Hygrothermoelastic analysis of multilayered composite and sandwich shells

Abstract

Refined two-dimensional models are proposed for the static hygrothermoleastic analysis of multilayered composite and sandwich shells. These shell models are developed in the framework of the Carrera's unified formulation (in a general and unified manner) by considering both equivalent single layer and layerwise multilayer description. The principle of virtual displacements contains elastic, thermal and hygroscopic strains. The governing equations allow mechanical, thermal and hygroscopic loads to be applied and they are solved in a closed-form solution.

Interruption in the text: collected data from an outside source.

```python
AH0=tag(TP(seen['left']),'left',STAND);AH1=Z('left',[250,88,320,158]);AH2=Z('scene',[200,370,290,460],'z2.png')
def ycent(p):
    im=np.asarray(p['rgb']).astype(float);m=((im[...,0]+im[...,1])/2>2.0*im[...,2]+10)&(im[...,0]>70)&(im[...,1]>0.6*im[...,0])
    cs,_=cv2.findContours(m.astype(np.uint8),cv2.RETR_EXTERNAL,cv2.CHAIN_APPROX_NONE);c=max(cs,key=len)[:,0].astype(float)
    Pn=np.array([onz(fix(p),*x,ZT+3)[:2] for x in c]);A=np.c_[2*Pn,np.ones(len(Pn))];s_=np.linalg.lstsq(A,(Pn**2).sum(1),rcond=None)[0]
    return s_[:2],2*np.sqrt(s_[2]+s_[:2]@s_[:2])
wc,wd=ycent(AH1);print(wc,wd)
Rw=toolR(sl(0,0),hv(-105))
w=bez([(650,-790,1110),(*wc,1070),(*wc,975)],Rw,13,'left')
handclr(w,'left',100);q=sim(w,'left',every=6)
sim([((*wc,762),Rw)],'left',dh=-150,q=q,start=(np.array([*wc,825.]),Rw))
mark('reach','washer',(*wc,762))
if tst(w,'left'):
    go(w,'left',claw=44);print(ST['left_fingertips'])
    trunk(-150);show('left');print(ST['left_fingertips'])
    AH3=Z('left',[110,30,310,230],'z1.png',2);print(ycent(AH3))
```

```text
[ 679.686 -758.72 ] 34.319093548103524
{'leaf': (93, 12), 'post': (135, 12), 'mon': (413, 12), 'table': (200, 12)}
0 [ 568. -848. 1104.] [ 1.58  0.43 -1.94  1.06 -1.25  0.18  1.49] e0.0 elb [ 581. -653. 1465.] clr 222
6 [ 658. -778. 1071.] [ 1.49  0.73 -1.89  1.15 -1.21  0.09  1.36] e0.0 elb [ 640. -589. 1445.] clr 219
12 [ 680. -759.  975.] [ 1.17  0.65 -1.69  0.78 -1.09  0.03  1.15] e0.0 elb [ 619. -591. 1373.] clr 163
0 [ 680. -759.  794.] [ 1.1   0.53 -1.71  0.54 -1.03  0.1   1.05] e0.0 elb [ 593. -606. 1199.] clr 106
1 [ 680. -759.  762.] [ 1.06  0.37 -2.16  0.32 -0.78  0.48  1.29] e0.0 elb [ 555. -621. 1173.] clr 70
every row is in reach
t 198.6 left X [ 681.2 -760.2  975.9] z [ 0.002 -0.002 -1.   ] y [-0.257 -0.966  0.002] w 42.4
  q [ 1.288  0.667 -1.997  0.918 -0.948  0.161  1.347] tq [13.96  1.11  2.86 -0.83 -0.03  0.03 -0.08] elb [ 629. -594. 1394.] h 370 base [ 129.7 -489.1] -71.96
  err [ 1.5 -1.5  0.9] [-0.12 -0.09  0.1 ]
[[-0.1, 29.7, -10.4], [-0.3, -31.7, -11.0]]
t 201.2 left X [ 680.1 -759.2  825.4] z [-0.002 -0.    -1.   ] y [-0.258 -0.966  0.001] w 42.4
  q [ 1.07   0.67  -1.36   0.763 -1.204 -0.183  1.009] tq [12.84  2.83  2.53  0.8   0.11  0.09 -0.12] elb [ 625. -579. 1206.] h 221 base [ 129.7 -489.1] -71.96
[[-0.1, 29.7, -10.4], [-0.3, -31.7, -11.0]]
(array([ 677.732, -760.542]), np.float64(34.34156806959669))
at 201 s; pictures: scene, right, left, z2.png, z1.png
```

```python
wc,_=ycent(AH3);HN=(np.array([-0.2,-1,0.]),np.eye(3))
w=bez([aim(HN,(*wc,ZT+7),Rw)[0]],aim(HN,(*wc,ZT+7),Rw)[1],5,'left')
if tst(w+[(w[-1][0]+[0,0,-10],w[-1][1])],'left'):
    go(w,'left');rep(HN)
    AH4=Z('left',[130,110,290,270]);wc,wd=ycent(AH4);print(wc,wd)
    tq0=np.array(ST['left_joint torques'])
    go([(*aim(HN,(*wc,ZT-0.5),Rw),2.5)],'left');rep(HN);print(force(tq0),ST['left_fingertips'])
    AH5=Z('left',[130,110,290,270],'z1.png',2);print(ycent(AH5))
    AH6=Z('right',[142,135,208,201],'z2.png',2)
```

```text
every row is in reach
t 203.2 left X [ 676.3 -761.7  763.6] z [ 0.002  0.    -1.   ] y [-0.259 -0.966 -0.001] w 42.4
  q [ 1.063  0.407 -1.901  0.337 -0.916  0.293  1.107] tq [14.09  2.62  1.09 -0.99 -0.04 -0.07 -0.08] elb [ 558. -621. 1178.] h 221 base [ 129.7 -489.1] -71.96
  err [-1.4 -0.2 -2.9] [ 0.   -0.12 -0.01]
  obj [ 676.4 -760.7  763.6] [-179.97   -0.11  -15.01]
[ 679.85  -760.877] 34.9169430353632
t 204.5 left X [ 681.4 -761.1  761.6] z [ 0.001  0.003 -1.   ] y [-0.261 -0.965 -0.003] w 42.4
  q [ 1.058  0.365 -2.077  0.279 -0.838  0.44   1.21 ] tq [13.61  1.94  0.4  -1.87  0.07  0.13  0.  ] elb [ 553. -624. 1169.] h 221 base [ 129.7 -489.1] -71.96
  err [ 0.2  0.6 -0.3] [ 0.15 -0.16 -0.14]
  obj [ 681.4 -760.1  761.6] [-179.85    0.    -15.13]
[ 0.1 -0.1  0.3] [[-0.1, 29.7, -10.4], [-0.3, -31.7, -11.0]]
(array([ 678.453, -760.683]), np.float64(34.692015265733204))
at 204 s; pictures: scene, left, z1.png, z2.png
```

Thermal and hygroscopic loads are defined by means of appropriate temperature and moisture content profiles through the thickness of the shell, such profiles can ‘a priori’ be assumed or they can be calculated by solving the Fourier heat conduction equation and the Fick's moisture diffusion law. Such equations are solved in steady-state conditions and in curvilinear coordinates for the shell geometries. The presence of loads due to hygroscopic and thermal effects (in addition to the mechanical load) modifies the bending response of multilayered shells. Comparisons between classical and refined models, and between assumed and calculated temperature and moisture content profiles are proposed in the cases of composite and sandwich shells. The use of refined models combined with calculated temperature and moisture content profiles through the thickness is mandatory for a correct elasto-thermo-hygroscopic analysis of multilayered structures.